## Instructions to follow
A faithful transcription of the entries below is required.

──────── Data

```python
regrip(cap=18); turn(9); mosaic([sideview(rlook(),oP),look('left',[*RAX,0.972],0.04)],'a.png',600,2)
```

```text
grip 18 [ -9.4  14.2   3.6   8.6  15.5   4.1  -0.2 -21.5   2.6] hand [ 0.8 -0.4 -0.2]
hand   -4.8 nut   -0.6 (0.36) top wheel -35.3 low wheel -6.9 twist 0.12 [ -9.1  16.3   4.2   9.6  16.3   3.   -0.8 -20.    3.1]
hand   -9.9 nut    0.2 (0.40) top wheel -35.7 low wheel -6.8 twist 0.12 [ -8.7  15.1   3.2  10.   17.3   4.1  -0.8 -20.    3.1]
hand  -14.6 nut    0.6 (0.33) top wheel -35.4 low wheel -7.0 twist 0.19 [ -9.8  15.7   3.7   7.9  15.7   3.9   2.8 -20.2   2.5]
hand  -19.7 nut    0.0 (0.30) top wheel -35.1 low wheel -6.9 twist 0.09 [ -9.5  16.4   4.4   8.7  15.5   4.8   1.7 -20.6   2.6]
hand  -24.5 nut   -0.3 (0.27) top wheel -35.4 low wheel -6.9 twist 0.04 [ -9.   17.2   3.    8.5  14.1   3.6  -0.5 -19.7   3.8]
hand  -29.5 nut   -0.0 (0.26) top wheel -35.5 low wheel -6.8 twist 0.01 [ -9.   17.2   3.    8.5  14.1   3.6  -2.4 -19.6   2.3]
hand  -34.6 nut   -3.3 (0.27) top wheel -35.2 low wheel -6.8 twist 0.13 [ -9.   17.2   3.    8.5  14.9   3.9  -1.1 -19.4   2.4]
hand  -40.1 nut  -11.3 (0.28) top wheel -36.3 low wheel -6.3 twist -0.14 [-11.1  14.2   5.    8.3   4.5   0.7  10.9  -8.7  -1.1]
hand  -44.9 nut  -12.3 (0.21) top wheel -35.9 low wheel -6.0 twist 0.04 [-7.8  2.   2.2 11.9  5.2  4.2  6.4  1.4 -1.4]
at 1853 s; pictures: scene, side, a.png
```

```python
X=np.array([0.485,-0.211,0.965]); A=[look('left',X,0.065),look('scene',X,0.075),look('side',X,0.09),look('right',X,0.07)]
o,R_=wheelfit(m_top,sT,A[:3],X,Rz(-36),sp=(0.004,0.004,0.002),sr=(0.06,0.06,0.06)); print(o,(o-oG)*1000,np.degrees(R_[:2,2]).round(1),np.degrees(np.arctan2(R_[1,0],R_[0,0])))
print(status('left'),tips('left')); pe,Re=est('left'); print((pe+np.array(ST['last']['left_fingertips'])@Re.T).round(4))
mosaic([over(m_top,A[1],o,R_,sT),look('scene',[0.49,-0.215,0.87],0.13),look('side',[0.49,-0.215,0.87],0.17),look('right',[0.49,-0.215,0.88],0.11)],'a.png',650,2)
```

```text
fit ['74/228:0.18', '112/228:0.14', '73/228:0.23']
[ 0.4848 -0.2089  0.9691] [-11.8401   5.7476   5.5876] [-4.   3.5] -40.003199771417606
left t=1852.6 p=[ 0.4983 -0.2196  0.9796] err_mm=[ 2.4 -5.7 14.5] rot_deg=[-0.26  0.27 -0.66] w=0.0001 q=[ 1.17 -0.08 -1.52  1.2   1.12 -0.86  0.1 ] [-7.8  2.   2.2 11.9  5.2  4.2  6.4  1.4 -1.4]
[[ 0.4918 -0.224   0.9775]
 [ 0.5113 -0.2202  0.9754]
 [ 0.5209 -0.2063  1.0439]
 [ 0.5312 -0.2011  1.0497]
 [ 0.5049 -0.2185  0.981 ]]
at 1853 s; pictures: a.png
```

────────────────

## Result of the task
```python
regrip(cap=18); turn(9); mosaic([sideview(rlook(),oP),look('left',[*RAX,0.972],0.04)],'a.png',600,2)
```

```text
grip 18 [ -9.4  14.2   3.6   8.6  15.5   4.1  -0.2 -21.5   2.6] hand [ 0.8 -0.4 -0.2]
hand   -4.8 nut   -0.6 (0.36) top wheel -35.3 low wheel -6.9 twist 0.12 [ -9.1  16.3   4.2   9.6  16.3   3.   -0.8 -20.    3.1]
hand   -9.9 nut    0.2 (0.40) top wheel -35.7 low wheel -6.8 twist 0.12 [ -8.7  15.1   3.2  10.   17.3   4.1  -0.8 -20.    3.1]
hand  -14.6 nut    0.6 (0.33) top wheel -35.4 low wheel -7.0 twist 0.19 [ -9.8  15.7   3.7   7.9  15.7   3.9   2.8 -20.2   2.5]
hand  -19.7 nut    0.0 (0.30) top wheel -35.1 low wheel -6.9 twist 0.09 [ -9.5  16.4   4.4   8.7  15.5   4.8   1.7 -20.6   2.6]
hand  -24.5 nut   -0.3 (0.27) top wheel -35.4 low wheel -6.9 twist 0.04 [ -9.   17.2   3.    8.5  14.1   3.6  -0.5 -19.7   3.8]
hand  -29.5 nut   -0.0 (0.26) top wheel -35.5 low wheel -6.8 twist 0.01 [ -9.   17.2   3.    8.5  14.1   3.6  -2.4 -19.6   2.3]
hand  -34.6 nut   -3.3 (0.27) top wheel -35.2 low wheel -6.8 twist 0.13 [ -9.   17.2   3.    8.5  14.9   3.9  -1.1 -19.4   2.4]
hand  -40.1 nut  -11.3 (0.28) top wheel -36.3 low wheel -6.3 twist -0.14 [-11.1  14.2   5.    8.3   4.5   0.7  10.9  -8.7  -1.1]
hand  -44.9 nut  -12.3 (0.21) top wheel -35.9 low wheel -6.0 twist 0.04 [-7.8  2.   2.2 11.9  5.2  4.2  6.4  1.4 -1.4]
at 1853 s; pictures: scene, side, a.png
```

```python
X=np.array([0.485,-0.211,0.965]); A=[look('left',X,0.065),look('scene',X,0.075),look('side',X,0.09),look('right',X,0.07)]
o,R_=wheelfit(m_top,sT,A[:3],X,Rz(-36),sp=(0.004,0.004,0.002),sr=(0.06,0.06,0.06)); print(o,(o-oG)*1000,np.degrees(R_[:2,2]).round(1),np.degrees(np.arctan2(R_[1,0],R_[0,0])))
print(status('left'),tips('left')); pe,Re=est('left'); print((pe+np.array(ST['last']['left_fingertips'])@Re.T).round(4))
mosaic([over(m_top,A[1],o,R_,sT),look('scene',[0.49,-0.215,0.87],0.13),look('side',[0.49,-0.215,0.87],0.17),look('right',[0.49,-0.215,0.88],0.11)],'a.png',650,2)
```

```text
fit ['74/228:0.18', '112/228:0.14', '73/228:0.23']
[ 0.4848 -0.2089  0.9691] [-11.8401   5.7476   5.5876] [-4.   3.5] -40.003199771417606
left t=1852.6 p=[ 0.4983 -0.2196  0.9796] err_mm=[ 2.4 -5.7 14.5] rot_deg=[-0.26  0.27 -0.66] w=0.0001 q=[ 1.17 -0.08 -1.52  1.2   1.12 -0.86  0.1 ] [-7.8  2.   2.2 11.9  5.2  4.2  6.4  1.4 -1.4]
[[ 0.4918 -0.224   0.9775]
 [ 0.5113 -0.2202  0.9754]
 [ 0.5209 -0.2063  1.0439]
 [ 0.5312 -0.2011  1.0497]
 [ 0.5049 -0.2185  0.981 ]]
at 1853 s; pictures: a.png
```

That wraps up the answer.